¿Quién decide?

Durante años, el Congreso funcionó mediante negociaciones silenciosas donde, pese a las
diferencias ideológicas, existía conciencia de que ciertos acuerdos eran necesarios para dar
estabilidad al país. Hoy ese escenario cambió profundamente.
Pareciera que desaparecieron aquellos grandes negociadores capaces de tender puentes entre
sectores distintos. En su lugar, surgió una política mucho más fragmentada, donde las decisiones
se aprueban con márgenes mínimos y bajo una tensión permanente.
La irrupción de partidos no tradicionales y parlamentarios independientes modificó
completamente el equilibrio de poder. Hoy basta uno o dos votos para inclinar la balanza en
proyectos clave. Y cuando un voto se vuelve decisivo, inevitablemente aumenta también su
capacidad de negociación.
Eso explica por qué cada reforma importante termina transformándose en una extensa batalla
legislativa. Aparecen verdaderos “tsunamis” de indicaciones, modificaciones de último minuto y
negociaciones interminables que muchas veces terminan debilitando el sentido original de los
proyectos.
El problema es que, para aprobar leyes, los gobiernos se ven obligados constantemente a ceder
frente a exigencias particulares o peticiones que en algunos casos rozan el populismo. Pero en
un Congreso fragmentado, muchas veces esa termina siendo la única manera de conseguir los
votos necesarios.
Y aunque este nuevo escenario podría traducirse en mayores beneficios o compensaciones para
algunas regiones, también instala una enorme incertidumbre sobre la capacidad real de gobernar
y construir políticas de largo plazo.
La política dejó de ser solamente una discusión de ideas. Hoy también es una disputa mediática
permanente.
Las redes sociales y parte de la prensa alimentan diariamente el conflicto, amplificando
recriminaciones, diferencias y enfrentamientos públicos. Muchas veces pareciera más importante

obtener un titular, un video viral o algunos “likes” que construir acuerdos serios para el país.

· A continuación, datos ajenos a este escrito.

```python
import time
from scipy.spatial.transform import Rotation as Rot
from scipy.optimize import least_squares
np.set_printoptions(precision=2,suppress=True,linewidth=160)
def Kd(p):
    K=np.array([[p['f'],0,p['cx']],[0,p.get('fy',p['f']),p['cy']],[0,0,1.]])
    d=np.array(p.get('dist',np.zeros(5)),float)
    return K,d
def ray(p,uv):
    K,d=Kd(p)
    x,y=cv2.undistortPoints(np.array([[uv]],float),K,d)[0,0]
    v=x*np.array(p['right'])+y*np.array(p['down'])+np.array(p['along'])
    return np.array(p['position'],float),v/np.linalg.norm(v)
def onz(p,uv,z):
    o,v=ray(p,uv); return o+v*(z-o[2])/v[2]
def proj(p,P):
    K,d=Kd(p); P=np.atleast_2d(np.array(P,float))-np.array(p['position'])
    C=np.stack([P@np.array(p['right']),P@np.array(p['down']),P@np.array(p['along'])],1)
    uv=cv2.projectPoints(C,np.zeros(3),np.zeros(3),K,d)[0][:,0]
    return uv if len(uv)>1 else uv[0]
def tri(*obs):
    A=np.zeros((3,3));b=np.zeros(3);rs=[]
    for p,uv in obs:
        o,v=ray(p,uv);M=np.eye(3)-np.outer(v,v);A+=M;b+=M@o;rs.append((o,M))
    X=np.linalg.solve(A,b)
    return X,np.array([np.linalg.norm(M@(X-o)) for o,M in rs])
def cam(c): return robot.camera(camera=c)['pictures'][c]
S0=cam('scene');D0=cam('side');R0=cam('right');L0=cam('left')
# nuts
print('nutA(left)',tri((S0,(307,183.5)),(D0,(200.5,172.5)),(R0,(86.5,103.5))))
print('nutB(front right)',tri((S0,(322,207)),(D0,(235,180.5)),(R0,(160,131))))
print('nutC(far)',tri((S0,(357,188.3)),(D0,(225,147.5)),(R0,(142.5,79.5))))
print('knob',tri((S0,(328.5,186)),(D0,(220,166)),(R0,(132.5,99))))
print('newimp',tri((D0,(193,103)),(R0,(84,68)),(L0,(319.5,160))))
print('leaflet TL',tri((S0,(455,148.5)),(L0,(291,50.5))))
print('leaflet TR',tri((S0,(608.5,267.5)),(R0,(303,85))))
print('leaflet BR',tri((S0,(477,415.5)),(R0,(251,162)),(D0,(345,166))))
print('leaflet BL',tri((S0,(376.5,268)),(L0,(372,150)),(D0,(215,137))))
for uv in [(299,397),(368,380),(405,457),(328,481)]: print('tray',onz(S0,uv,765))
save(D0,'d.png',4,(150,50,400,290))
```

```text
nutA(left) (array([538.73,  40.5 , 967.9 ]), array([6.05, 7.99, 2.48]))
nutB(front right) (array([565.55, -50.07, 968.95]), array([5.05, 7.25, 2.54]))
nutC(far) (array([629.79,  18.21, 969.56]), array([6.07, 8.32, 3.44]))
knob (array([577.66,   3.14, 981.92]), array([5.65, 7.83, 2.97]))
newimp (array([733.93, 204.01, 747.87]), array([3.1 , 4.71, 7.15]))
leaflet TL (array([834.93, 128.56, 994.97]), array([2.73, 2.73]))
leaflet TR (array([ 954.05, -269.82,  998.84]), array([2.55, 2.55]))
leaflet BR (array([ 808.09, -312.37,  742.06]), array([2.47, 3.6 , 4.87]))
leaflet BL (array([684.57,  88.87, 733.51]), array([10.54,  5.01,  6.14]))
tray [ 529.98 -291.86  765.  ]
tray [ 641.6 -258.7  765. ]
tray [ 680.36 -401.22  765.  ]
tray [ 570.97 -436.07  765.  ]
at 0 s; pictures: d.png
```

Y la ciudadanía comienza a cansarse.
Cada vez más personas sienten que la política tradicional está atrapada en peleas internas, egos
personales y cálculos electorales, mientras los problemas reales de las familias siguen esperando
soluciones.
Cuando desaparece la capacidad de diálogo, también comienza a debilitarse la confianza en la
democracia.
Y allí aparece el mayor riesgo.
Si esta situación no cambia, muchos ciudadanos terminarán buscando alternativas cada vez más
populistas o más extremas, convencidos de que solo liderazgos duros podrán romper la parálisis
política actual. Cuando eso ocurre, la alternancia democrática empieza a deteriorarse y la
incertidumbre pasa a transformarse en parte permanente del escenario político.
Chile necesita recuperar algo que parece haberse perdido: la capacidad de construir acuerdos sin
convertir cada discusión en una guerra total.
Porque gobernar no significa destruir al adversario. Gobernar significa tener la madurez suficiente
para entender que, cuando nadie quiere ceder, finalmente el país completo termina perdiendo.